Generate a self-signed root CA certificate and its private key.

This is a @staticmethod — it requires no loaded CA because the resulting certificate is its own issuer. It is typically called once during bootstrap to establish the trust anchor for the PKI.

The generated certificate includes: - BasicConstraints(ca=True) — marks it as a CA certificate. - KeyUsage with key_cert_sign and crl_sign set to True. - SubjectKeyIdentifier derived from the public key.

Parameters:

  • common_name (str) – Common Name (CN) for the CA Subject / Issuer fields. Default: "Internal CA".

  • organization (str) – Organization (O) field. Default: "My Company".

  • country (str) – Two-letter ISO 3166-1 alpha-2 country code (C field). Default: "UA".

  • key_size (int) – RSA key length in bits. Use 2048 for standard security or 4096 for long-lived roots. Default: 2048.

  • days_valid (int) – Validity period in calendar days. Default: 3650 (≈10 years).

  • valid_from (datetime.datetime | None) – Start of the validity period. None uses the current UTC time.

  • logger (Logger | None) – Optional logger. Falls back to DEFAULT_LOGGER.

Returns:

(certificate, private_key) — both must be persisted by the caller.

Return type:

tuple[x509.Certificate, rsa.RSAPrivateKey]

Raises:

InvalidRangeTimeCertificate – If the computed expiry date is already in the past.

cosign_certificate(cert, days_valid=None, valid_from=None)[source]

Re-sign an existing certificate with this CA’s key and certificate.
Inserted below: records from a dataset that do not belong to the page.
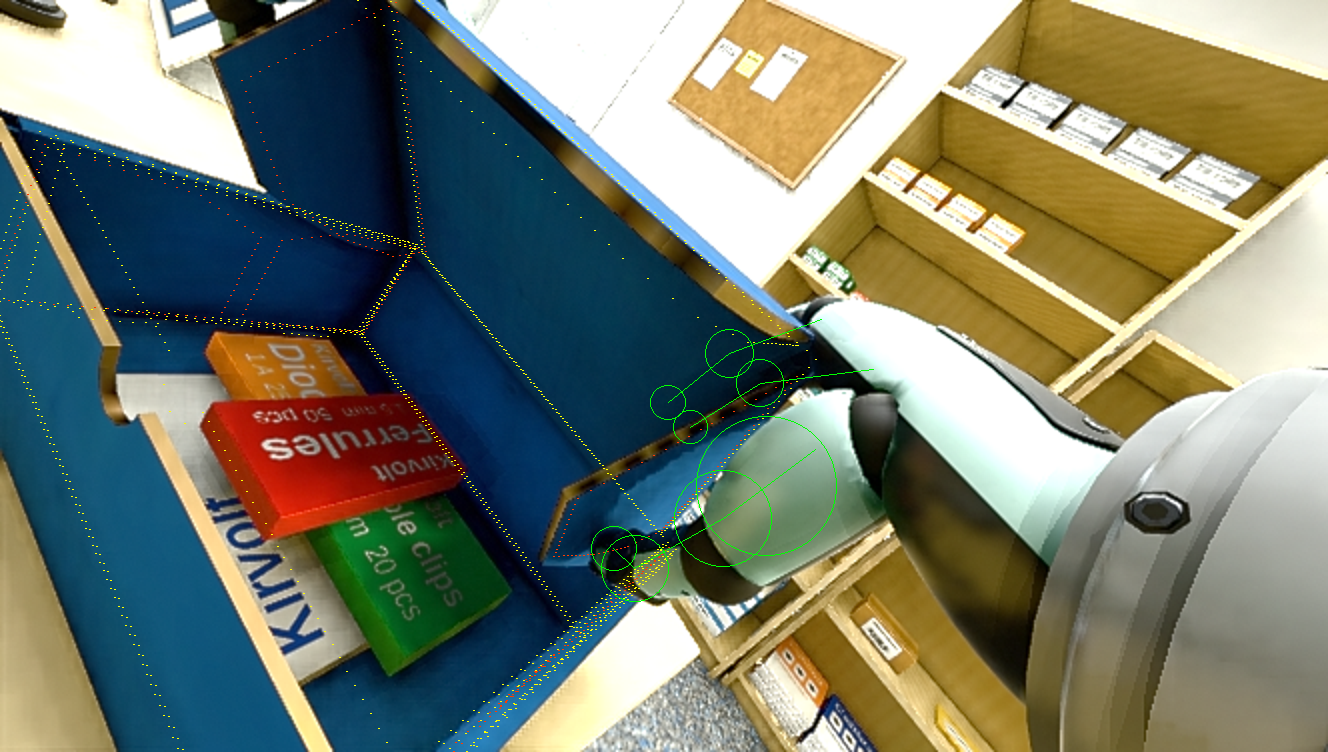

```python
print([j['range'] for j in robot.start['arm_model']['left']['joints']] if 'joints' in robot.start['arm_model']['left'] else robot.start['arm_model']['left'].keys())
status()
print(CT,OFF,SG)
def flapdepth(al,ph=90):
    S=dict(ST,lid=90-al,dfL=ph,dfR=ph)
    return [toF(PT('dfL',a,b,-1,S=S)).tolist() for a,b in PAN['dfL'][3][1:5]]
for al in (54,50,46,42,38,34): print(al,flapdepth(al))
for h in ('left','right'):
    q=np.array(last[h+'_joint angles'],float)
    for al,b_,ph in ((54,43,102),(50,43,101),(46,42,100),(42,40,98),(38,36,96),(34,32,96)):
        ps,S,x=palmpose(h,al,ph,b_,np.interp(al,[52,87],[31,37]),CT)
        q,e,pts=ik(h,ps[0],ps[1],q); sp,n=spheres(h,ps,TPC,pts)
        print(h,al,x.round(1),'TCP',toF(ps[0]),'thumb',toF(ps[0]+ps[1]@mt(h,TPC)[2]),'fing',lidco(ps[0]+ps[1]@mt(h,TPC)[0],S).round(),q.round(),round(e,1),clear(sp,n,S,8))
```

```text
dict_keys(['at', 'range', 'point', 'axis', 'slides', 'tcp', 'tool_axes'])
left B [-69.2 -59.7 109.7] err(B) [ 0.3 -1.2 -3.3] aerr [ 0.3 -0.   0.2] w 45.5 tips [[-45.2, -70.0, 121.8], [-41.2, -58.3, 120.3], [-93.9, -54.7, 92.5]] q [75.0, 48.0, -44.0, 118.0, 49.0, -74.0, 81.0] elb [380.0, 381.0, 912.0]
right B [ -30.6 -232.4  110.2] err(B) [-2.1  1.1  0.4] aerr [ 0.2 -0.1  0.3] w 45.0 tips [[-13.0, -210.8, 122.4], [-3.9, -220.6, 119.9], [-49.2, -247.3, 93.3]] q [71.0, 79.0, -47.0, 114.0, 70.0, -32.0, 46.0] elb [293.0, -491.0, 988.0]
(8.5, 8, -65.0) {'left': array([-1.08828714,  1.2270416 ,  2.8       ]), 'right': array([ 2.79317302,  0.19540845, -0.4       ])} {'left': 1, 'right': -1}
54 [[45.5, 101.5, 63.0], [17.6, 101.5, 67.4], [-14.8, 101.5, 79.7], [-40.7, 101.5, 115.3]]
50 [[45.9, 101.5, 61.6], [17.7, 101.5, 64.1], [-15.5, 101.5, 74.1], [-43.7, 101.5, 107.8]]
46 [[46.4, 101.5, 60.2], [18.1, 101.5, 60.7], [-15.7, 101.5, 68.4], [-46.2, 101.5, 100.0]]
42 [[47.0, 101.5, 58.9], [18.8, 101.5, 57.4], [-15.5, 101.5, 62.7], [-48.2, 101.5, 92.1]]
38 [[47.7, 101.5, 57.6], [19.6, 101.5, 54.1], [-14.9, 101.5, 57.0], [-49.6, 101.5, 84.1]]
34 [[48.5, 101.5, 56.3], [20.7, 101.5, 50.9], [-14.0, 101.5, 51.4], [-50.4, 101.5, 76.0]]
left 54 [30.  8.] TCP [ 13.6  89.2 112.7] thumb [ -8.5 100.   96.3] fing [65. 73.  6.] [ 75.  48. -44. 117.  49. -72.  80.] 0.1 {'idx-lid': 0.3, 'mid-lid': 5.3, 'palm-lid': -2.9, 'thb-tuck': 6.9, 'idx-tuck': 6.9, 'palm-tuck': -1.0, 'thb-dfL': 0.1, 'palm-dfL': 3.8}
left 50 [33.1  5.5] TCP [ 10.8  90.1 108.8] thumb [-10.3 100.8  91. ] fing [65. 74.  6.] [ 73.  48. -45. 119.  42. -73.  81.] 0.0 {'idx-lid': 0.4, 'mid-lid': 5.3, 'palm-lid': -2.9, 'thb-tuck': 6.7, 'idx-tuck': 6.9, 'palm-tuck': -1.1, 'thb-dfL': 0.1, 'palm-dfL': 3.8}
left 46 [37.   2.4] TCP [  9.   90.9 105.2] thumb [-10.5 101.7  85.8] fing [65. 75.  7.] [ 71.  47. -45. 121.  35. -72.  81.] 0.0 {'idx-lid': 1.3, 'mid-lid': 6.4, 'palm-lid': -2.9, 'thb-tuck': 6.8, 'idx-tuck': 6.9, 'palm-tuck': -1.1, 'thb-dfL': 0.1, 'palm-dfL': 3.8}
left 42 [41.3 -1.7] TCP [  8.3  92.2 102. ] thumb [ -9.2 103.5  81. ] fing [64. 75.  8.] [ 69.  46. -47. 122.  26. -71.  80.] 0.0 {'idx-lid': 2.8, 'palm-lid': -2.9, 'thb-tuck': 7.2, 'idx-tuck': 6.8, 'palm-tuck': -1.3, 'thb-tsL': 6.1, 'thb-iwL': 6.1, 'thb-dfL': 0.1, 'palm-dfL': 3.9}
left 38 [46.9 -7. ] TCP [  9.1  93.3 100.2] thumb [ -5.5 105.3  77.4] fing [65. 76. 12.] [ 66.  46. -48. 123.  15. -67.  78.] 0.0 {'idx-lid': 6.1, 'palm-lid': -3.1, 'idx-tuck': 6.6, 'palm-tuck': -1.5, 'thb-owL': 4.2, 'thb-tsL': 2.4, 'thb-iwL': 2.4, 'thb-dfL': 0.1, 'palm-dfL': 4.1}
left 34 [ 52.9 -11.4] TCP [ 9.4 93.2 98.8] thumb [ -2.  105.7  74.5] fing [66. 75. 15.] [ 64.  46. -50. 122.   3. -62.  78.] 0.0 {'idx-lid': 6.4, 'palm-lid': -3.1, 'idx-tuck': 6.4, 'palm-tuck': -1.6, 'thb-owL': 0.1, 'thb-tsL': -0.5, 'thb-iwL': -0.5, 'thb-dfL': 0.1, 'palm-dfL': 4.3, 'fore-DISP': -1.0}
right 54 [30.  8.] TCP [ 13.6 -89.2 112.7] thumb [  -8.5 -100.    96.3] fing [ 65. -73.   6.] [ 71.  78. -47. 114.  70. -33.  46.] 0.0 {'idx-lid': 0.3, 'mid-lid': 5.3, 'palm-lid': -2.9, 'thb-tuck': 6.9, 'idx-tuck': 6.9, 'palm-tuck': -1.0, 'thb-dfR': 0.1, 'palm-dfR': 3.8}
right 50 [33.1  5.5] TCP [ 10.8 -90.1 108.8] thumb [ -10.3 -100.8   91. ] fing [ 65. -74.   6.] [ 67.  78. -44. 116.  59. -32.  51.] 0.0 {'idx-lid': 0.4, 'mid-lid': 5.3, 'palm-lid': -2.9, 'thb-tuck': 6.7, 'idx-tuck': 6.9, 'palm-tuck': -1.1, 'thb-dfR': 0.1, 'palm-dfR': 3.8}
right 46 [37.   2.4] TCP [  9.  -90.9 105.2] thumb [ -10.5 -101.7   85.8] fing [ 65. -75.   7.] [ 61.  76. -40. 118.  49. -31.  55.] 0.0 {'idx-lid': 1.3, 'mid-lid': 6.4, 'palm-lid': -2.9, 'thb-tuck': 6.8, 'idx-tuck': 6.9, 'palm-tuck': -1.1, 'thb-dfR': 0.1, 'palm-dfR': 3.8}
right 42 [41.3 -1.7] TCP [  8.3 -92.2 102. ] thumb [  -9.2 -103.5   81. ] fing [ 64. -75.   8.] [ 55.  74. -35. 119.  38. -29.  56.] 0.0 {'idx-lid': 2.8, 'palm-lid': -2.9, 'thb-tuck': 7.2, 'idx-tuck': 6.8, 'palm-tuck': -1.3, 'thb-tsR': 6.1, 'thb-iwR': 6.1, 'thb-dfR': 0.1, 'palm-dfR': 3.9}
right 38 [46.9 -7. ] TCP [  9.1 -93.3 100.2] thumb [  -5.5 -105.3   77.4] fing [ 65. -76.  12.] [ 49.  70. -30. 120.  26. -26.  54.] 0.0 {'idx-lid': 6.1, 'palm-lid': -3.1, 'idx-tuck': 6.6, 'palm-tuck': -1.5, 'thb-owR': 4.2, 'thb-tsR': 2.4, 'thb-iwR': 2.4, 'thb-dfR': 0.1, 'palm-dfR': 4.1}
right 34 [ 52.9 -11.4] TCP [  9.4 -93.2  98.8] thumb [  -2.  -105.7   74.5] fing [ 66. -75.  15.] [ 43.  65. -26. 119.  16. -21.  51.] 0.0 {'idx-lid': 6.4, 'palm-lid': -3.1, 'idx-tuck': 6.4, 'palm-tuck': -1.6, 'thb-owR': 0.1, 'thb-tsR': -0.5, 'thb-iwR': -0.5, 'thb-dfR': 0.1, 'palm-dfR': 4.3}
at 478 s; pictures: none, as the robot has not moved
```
Creates a new x509.Certificate that preserves the original Subject, public key, and all v3 extensions, but replaces:

  • Issuer — set to this CA’s Subject.

  • AuthorityKeyIdentifier — updated to reflect this CA’s SKI.

  • Serial number — a fresh serial is generated so the co-signed certificate is distinguishable from the original in CRLs and logs.

  • Validity window — optionally overridden via days_valid and valid_from; when both are None the original window is preserved exactly.

The certificate is signed with SHA-256 using self._ca.ca_key.

Note

This operation does not verify that the original certificate was valid or trusted before co-signing. Call validate_cert() first if pre-validation is required.

Parameters:

  • cert (x509.Certificate) – The source certificate whose Subject, public key, and extensions are copied into the co-signed output.

  • days_valid (int | None) – Override the validity duration in calendar days, counted from valid_from (or now when valid_from is also None). None preserves the original not_valid_before / not_valid_after window unchanged.

  • valid_from (datetime.datetime | None) – Override the start of the validity window. Ignored when days_valid is None. None + days_valid set → uses the current UTC time as the start.

Returns:

A new certificate object identical in content to cert except for the issuer, AKI, serial number, and (optionally) validity window. Must be persisted by the caller.

Return type:

x509.Certificate

Raises:

InvalidRangeTimeCertificate – If days_valid is provided and the computed expiry is already in the past.

Examples

>>> cosigned = factory.cosign_certificate(third_party_cert, days_valid=365)
>>> assert cosigned.issuer == factory._ca.ca_cert.subject
>>> assert cosigned.subject == third_party_cert.subject
export_pkcs12(cert, private_key, password=None, name=None)[source]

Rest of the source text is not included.